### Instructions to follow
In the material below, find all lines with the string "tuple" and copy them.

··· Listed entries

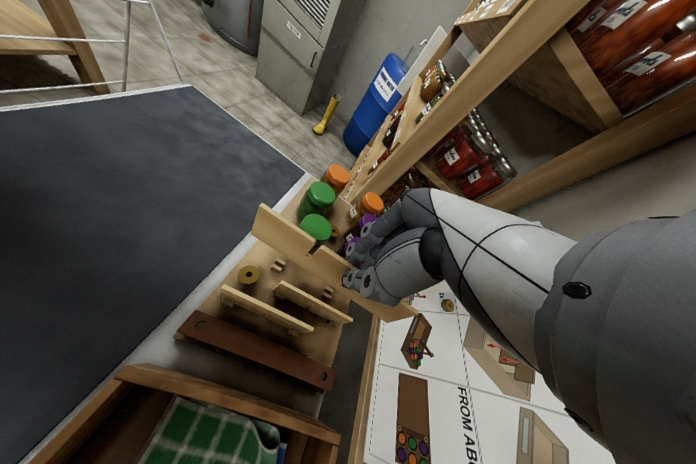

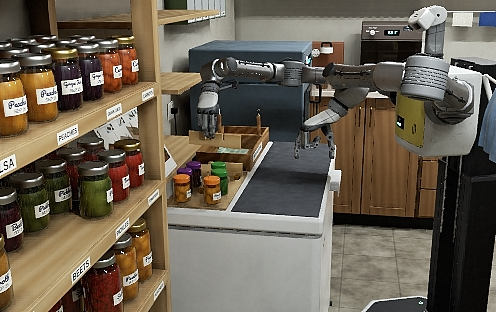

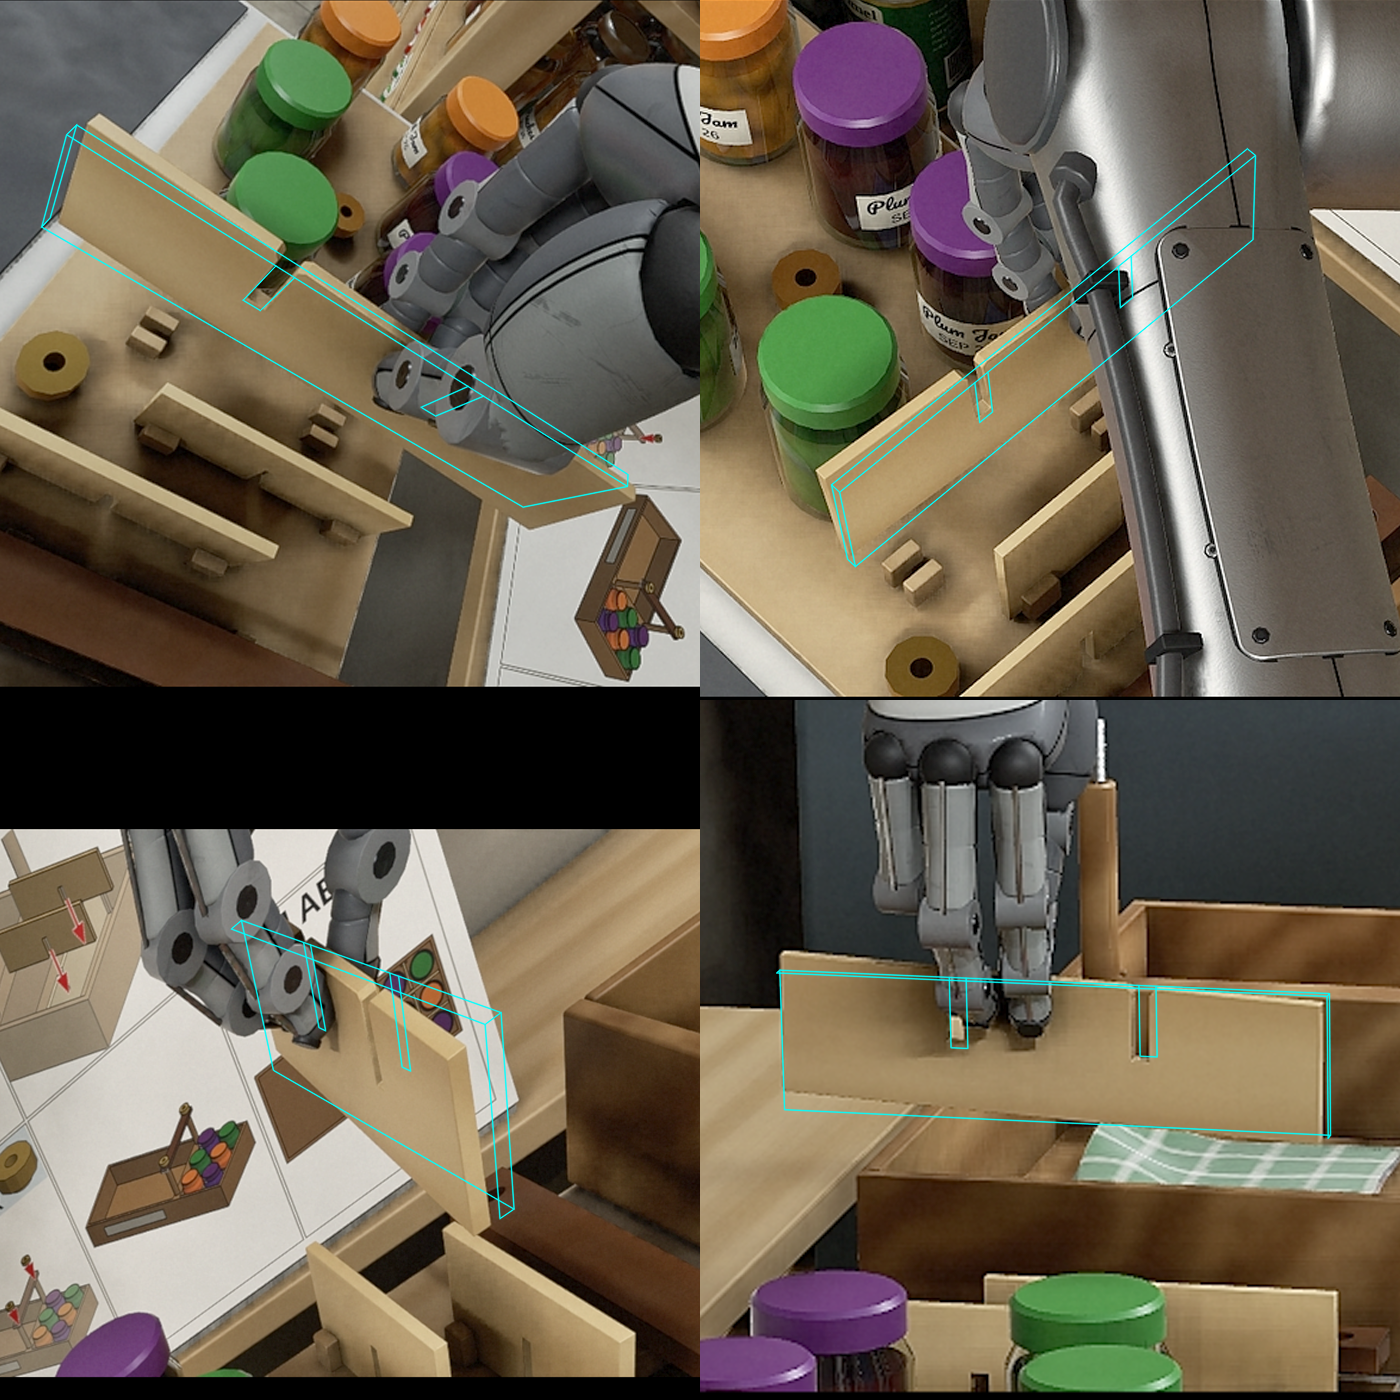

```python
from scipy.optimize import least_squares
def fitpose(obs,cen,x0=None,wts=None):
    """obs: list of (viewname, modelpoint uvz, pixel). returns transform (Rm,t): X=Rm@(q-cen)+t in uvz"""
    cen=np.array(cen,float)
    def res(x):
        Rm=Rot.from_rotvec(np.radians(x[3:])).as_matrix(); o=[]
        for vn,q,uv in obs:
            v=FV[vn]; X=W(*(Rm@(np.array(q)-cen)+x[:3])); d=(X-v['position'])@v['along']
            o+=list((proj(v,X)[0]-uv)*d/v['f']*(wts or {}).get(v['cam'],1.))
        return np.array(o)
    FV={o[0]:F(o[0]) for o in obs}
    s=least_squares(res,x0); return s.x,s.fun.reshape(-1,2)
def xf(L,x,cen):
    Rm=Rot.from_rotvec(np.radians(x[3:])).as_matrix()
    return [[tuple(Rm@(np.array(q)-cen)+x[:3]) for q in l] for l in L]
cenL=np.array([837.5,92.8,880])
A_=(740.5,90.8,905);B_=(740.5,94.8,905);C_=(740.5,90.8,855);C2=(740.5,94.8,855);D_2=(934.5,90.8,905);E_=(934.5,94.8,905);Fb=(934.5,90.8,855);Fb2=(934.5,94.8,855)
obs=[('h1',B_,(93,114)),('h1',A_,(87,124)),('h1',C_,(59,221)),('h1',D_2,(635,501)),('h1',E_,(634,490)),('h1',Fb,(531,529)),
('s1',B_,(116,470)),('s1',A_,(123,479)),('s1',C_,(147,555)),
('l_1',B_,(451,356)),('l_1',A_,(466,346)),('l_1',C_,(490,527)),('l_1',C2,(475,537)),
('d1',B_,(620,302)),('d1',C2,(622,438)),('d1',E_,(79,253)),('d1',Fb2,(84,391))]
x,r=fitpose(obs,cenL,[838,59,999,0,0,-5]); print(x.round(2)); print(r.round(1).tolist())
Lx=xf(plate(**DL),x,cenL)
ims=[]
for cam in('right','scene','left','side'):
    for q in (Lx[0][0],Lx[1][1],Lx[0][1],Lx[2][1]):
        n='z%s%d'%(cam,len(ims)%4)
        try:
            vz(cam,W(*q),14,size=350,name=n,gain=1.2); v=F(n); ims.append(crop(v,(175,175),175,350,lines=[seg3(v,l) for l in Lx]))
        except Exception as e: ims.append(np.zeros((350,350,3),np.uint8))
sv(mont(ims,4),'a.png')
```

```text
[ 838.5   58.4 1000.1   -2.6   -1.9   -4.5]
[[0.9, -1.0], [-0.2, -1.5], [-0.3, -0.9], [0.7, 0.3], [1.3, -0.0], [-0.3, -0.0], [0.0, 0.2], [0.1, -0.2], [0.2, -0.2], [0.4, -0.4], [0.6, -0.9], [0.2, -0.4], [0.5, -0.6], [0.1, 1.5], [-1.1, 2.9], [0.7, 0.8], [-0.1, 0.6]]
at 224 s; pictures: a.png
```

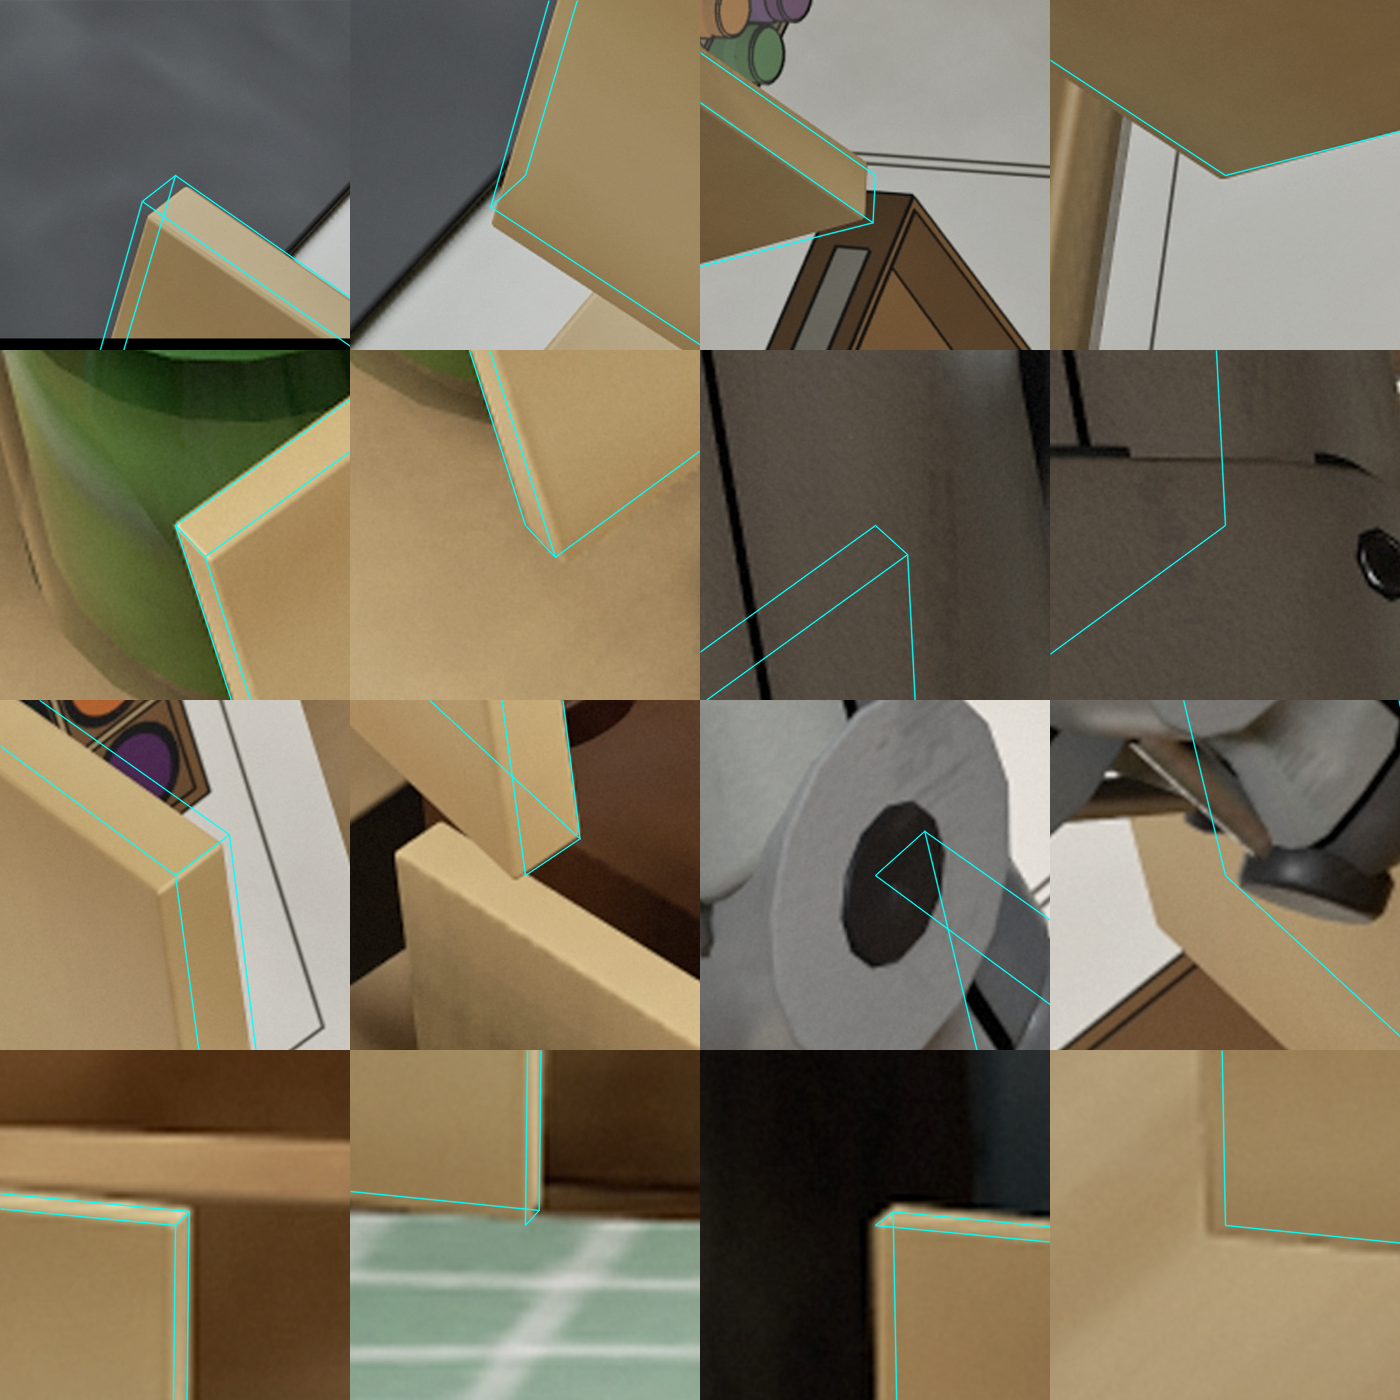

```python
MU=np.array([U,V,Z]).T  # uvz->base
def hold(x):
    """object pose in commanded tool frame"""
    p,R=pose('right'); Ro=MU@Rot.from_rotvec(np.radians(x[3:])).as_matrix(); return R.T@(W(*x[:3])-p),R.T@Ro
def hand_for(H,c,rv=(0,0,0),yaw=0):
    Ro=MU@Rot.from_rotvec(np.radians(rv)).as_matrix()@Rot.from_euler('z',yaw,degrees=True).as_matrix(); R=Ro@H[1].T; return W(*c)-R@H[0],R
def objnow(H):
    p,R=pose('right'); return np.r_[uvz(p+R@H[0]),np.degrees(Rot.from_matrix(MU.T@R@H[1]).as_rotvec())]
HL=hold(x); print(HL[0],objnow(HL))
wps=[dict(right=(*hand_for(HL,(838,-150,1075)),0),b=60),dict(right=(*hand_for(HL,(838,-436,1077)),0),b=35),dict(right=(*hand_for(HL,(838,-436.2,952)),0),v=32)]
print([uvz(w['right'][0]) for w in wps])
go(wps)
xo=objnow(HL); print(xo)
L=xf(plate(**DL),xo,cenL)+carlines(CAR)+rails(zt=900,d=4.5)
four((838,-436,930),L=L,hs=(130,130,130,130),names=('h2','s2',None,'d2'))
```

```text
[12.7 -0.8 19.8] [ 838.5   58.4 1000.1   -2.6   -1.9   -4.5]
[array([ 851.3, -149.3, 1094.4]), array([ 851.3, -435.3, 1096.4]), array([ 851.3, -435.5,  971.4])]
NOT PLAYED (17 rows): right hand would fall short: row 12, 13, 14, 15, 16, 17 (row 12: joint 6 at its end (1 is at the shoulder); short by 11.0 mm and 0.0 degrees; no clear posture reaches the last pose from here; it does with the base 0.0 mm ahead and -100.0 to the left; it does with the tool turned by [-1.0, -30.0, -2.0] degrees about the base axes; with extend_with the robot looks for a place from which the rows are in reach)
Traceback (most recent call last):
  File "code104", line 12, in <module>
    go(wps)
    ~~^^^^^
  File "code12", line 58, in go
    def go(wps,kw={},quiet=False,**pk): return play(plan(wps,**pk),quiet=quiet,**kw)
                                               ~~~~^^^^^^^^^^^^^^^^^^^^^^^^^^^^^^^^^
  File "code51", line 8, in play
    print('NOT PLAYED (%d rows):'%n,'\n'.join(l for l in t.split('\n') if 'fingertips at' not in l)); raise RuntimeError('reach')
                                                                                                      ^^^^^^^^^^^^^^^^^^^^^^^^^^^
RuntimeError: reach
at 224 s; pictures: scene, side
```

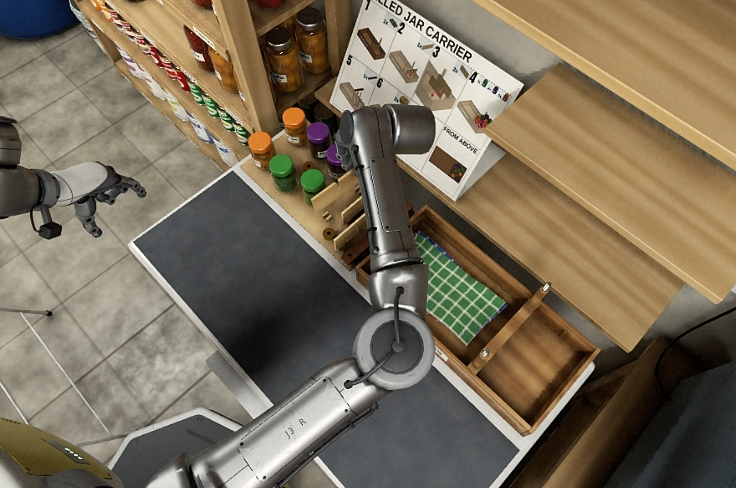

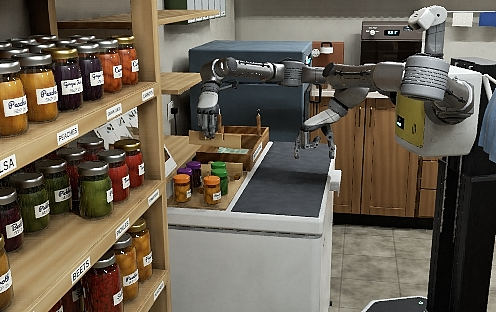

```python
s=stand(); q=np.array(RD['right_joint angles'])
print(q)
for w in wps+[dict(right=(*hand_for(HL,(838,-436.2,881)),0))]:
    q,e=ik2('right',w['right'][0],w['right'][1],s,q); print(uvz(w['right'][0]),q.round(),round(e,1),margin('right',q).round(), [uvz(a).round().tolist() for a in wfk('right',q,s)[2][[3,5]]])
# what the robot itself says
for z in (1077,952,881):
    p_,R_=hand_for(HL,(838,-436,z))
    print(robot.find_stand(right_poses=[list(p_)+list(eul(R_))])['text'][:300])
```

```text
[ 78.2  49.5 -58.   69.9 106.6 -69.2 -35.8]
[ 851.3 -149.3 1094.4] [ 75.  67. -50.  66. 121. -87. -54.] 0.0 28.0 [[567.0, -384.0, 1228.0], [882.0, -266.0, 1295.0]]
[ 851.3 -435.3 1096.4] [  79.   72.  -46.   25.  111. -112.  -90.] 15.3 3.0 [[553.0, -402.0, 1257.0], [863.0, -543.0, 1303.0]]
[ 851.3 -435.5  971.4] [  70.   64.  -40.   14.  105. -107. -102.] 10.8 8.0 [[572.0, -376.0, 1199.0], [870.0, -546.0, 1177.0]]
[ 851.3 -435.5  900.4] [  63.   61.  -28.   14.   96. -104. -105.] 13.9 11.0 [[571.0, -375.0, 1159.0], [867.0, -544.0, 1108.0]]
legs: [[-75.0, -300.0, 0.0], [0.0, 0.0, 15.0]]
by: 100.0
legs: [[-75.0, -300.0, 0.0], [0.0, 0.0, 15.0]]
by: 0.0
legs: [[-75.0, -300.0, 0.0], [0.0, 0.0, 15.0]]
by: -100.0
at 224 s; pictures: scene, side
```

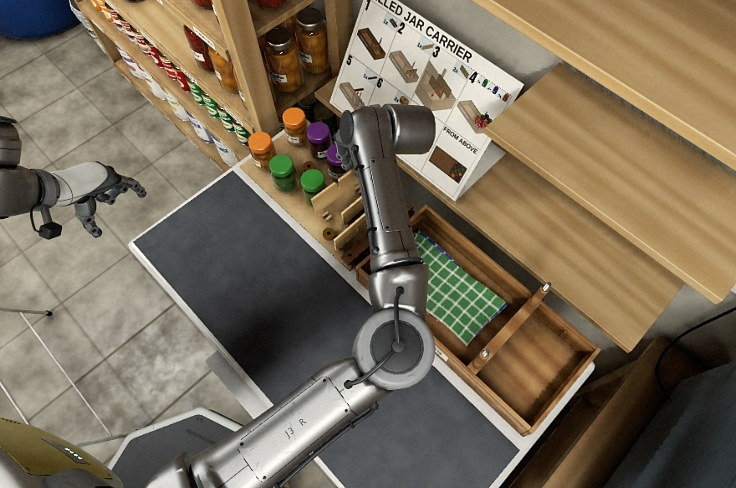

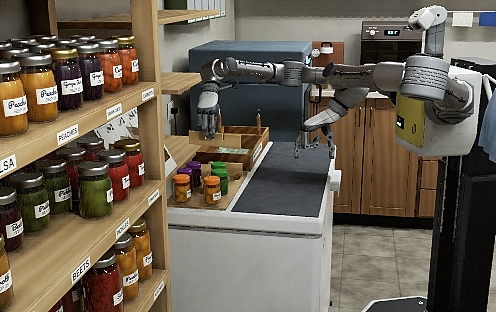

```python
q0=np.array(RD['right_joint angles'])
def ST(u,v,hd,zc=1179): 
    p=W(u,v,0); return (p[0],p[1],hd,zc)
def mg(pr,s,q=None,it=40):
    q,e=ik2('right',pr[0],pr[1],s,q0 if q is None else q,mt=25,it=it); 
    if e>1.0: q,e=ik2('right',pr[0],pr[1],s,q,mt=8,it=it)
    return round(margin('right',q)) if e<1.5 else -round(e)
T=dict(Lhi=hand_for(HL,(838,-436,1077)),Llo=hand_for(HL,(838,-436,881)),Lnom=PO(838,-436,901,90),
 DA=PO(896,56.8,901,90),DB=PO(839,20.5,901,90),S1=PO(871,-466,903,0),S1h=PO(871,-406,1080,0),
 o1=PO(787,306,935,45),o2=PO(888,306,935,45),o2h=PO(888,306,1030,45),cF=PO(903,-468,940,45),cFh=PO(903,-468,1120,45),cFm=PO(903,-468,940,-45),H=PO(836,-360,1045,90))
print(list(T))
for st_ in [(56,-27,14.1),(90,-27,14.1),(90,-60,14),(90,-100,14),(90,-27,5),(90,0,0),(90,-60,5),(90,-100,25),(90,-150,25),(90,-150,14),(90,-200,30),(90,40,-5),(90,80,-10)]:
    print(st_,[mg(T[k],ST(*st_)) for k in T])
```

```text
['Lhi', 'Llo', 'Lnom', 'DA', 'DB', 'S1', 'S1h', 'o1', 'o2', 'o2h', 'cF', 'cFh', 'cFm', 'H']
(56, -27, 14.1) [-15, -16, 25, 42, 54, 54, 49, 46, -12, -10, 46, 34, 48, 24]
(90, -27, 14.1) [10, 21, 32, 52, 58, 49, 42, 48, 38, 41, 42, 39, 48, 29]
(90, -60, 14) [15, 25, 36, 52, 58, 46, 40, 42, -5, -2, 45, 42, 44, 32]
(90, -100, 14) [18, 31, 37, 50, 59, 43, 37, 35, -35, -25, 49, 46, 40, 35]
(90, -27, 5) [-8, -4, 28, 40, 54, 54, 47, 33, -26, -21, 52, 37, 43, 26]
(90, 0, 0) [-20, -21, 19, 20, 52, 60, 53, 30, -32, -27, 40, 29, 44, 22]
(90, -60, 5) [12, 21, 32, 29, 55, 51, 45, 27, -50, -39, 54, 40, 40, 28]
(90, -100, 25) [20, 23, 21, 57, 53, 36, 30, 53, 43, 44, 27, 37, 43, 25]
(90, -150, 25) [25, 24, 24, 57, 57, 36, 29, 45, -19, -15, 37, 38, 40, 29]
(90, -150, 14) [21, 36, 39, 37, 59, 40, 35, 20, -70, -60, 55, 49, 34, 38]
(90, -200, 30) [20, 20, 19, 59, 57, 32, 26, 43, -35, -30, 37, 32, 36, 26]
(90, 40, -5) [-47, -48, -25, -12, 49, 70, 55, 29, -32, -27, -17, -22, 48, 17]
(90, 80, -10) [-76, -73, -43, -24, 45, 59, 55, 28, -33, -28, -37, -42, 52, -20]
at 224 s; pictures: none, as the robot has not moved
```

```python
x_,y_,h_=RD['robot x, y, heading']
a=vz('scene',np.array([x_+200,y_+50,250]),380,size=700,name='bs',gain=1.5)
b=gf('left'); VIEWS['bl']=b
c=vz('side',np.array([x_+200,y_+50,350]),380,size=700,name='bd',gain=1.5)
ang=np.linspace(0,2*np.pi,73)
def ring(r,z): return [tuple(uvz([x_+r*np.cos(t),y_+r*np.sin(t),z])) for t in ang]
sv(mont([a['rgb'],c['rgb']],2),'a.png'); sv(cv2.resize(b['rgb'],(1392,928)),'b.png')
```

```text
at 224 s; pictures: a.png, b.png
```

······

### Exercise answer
    return [[tuple(Rm@(np.array(q)-cen)+x[:3]) for q in l] for l in L]
def ring(r,z): return [tuple(uvz([x_+r*np.cos(t),y_+r*np.sin(t),z])) for t in ang]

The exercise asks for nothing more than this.